Nintendo and Sony have made fresh moves to curb piracy on their gaming platforms.
Nintendo has expanded its anti-piracy team with the appointment of Neil Boyd as European anti-piracy counsel. Boyd joins the platform holder from Warner Brothers, where directed the firm’s anti-piracy strategy. He will be assisted by Jonathan Tully and Matthias Damm, Nintendo’s European anti-piracy legal advisors.
“Creating a pan-European anti-piracy team shows how seriously Nintendo takes the threat of videogames piracy and our willingness to take action against criminals who are making money out of the infringement of games developers’ copyright,” said Jodi Daugherty, Nintendo’s senior director for anti-piracy.
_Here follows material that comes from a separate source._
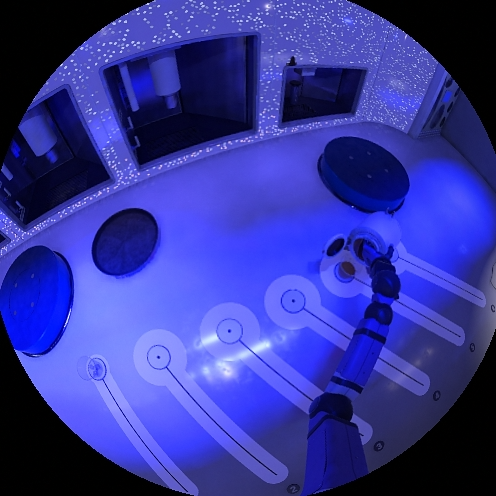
Sony has also implemented new PSP anti-piracy measures. According to SCEA’s director of hardware marketing, John Koller, the PSP Go’s lack of an external battery will combat PSP firmware modding previously enabled by the Pandora battery.
"You won't be able to rip your games and play them on the system, the firmware precludes that," he told PS Insider. "There's no external [PSP Go] battery, so there's a number of protections put into place on the system."
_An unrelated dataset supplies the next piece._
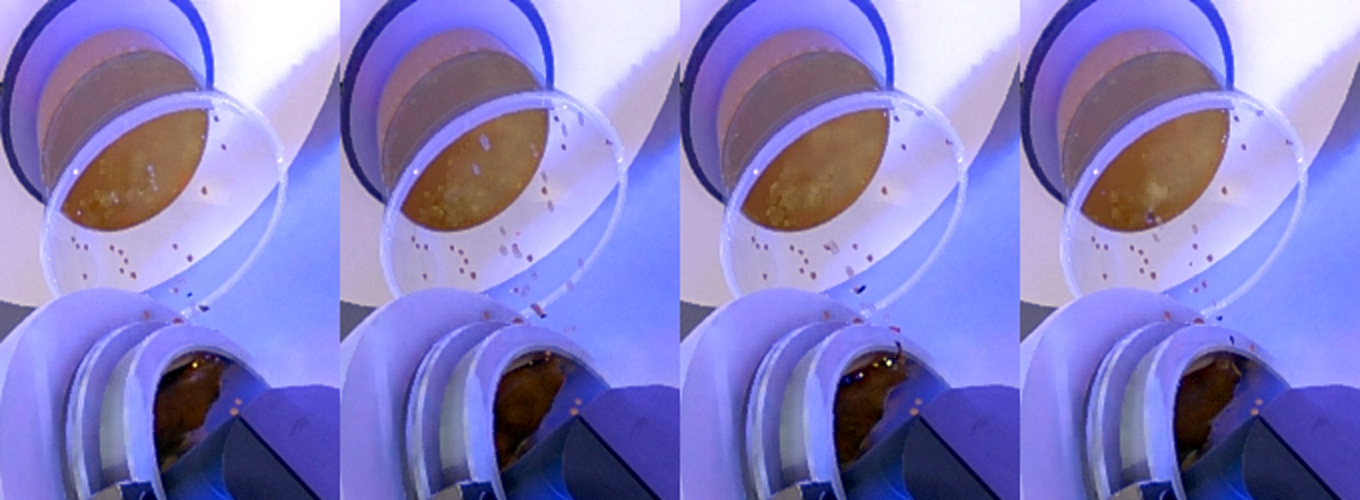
While the internal battery may help to stem PSP software piracy, it will also mean that systems in need of new batteries will have to be shipped back to Sony.
The DS and PSP have both suffered from high levels of software piracy. Last year John Hillier, manager of ELSPA’s Intellectual Property Crime Unit, claimed that up to 90 per cent of DS users were playing pirated games because of the R4 chip, which bypasses the DS's security system allowing users to play games illegally downloaded from the internet. Nintendo responded by saying that Hillier’s claims were overblown, noting that while such copying devices “cause Nintendo concern, they have not reached the mass market as indicated.”
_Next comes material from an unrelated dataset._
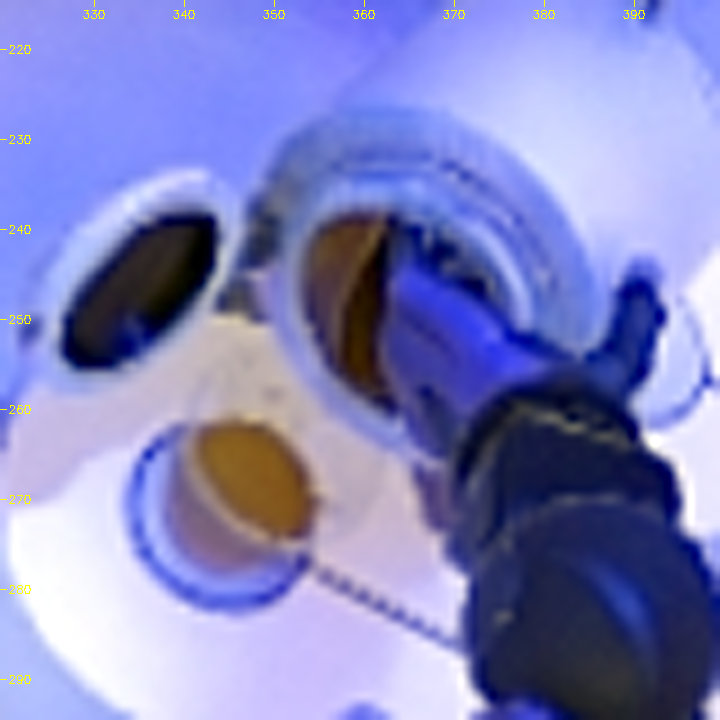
Sony has gone as far as to call PSP piracy levels “sickening,” with SCEA’s senior VP of marketing, Peter Dille, suggesting that piracy has taken out “a big chunk” of the handheld’s software sales. Dille added that PSP piracy had made it more difficult to convince third party developers to support the platform. One such developer was Ubisoft, which only recently announced plans to fully back the PSP again following the emergence of "new ways to control piracy" on the platform.
When it comes to music, movie and videogame piracy, people from the business tend to assume as a matter of fact that they're losing money because of pirate copies. This means that everyone would actually buy what they download. What if anyone ever bought almost anything, not even the hardware, where not for the piracy?
As it has been already said before, I think piracy has helped more than harmed the current status quo in videogaming's balance of powers.
the good thing about TT cards is that kids play a lot different games and talk about them at the school yard.
I'm just hoping for the industry that they talk about the great games they've played to kids without a TT card ;-)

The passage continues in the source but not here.